A. Unions admitting Negroes to white locals

B. Unions admitting Negroes to separate or co-ordinate locals

C. Unions admitting Negroes to subordinate or auxiliary locals

D. Unions excluding Negroes from membership

Wherever and whenever Negroes are admitted on an equal basis and given a square deal, the feeling inside the union is nearly always harmonious. Examples of type A are the Amalgamated Meat Cutters and Butcher Workmen of the World, Hodcarriers, Flat Janitors, and Ladies' Garment Workers. In some of these organizations Negroes hold office.

Unions of type B give as reasons for organizing Negroes into separate locals, first, preference of Negro workers for locals of their own, and, second, unwillingness of white workers to admit Negroes to white locals. The Negro Musicians' Union belongs to this type and has the same wage scale as the white union. There appears to be little difficulty here because there is no conflict in contracts for work in the city. The painters, however, have had difficulties which have "hung fire" for more than a year; after being given a temporary charter they still were unable to work.

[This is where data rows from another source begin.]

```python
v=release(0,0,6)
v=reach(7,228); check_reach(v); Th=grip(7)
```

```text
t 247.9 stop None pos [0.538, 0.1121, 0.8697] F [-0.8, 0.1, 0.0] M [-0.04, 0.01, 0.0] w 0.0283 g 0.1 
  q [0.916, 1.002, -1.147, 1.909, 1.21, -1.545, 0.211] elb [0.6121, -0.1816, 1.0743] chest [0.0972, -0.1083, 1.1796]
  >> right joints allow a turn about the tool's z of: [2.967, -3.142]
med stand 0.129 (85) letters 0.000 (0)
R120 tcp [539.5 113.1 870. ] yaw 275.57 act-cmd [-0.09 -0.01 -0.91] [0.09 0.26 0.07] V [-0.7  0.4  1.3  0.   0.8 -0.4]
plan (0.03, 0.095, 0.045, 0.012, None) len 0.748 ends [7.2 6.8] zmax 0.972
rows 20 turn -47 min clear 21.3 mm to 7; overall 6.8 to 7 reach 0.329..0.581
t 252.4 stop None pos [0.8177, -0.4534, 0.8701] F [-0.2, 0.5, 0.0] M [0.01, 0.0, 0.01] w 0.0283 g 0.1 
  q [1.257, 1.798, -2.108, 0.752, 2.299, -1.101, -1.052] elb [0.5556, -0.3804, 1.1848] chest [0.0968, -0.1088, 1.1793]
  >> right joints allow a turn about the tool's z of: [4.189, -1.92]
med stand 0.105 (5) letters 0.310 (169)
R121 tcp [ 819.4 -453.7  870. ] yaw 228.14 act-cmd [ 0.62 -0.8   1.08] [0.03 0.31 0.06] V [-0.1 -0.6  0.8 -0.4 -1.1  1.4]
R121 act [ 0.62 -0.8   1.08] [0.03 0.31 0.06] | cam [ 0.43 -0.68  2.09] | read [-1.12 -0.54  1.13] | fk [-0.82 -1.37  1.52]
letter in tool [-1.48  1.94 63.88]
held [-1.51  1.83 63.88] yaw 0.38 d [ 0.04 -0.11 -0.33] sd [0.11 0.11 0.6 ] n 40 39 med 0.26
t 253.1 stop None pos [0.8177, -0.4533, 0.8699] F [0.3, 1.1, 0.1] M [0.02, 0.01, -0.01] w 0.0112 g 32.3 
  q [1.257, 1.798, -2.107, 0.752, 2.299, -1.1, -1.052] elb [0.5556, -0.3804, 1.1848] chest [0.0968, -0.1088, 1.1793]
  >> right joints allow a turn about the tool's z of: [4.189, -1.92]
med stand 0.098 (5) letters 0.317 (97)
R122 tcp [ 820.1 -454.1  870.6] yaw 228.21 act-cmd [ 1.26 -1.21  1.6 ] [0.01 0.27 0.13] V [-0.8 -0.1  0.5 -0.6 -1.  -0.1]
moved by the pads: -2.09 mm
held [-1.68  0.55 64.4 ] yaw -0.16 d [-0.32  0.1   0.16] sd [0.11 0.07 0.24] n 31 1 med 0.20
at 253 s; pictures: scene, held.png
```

Unions of type C, admitting Negroes to subordinate locals, are few in number, apparently because Negroes strongly resent this form of affiliation. There is, however, one example of this type which permits Negro helpers in a certain trade to be organized as an auxiliary under the jurisdiction of the white local unions having jurisdiction over their district. By constitution it is provided that their minutes be submitted to the white locals and their grievances placed before the white locals. The constitution also provides that there shall be no transfer of colored helpers to any except Negro auxiliaries, and that Negro helpers shall not be promoted to skilled trades or to helper apprentice, and shall not be admitted to shops where white helpers are employed. These Negro locals are represented by delegates selected by the white locals in their districts.

Unions of type D, excluding the Negro from membership, do so either in conformity with the laws of their national unions or in the exercise of local option. In addition to the eight internationals which exclude the Negro by constitutional provision, there are other locals which are known to reject Negro applicants. The Machinists' Union, for example, although complying in its constitution with the American Federation of Labor policy of no racial discrimination, still effectually bars the Negro by a provision in its secret ritual. With the Machinists' Union must be grouped such unions as the Amalgamated Sheet Metal Workers' International Alliance, the Electrical Workers, and the Plumbers and Steam Fitters.

Some Negro leaders, in view of these practices, have been strong in their advocacy of non-affiliation with union organizations, holding that the employers, after all, offer for Negroes the fairer terms, and that they have, in fact, given Negroes their first opportunity in industry. However, certain other Negroes have taken advantage of the rift between employers and labor unions to exploit Negro laborers. They have played upon racial sentiment to establish separate unions for Negroes, both in lines of work where they are admitted to the general unions and in lines of work where they are excluded. This type of leadership has been irresponsible and dangerous; it has made ridiculously generous promises, and has addressed its appeal to the less intelligent classes of Negro workers. Its literature has in turn provoked extreme bitterness among labor union members and officials, who have mistakenly accepted it as representative of the sentiment of all Negro workers.

Interviews with Negro workers outside of the unions reveal an attitude of indifference or suspicion which is attributed by both white and Negro labor leaders and union men to the following reasons: (1) the usual treatment of Negroes by white men, (2) traditional treatment of Negroes by white men, (3) influence of racial leaders who oppose unionism, (4) influence of employers' propaganda against unionism. Many of them, it was learned, have a distorted view of the purposes and principles of unionism, and many others, while sympathetic with the movement, object to the practices of the locals. An experience frequently referred to was the waiters' strike in 1911, when Negro union men walked out with white union men and were replaced by white girls, while the white union men returned to their jobs; since that time Negro waiters have been out of the more desirable hotel jobs.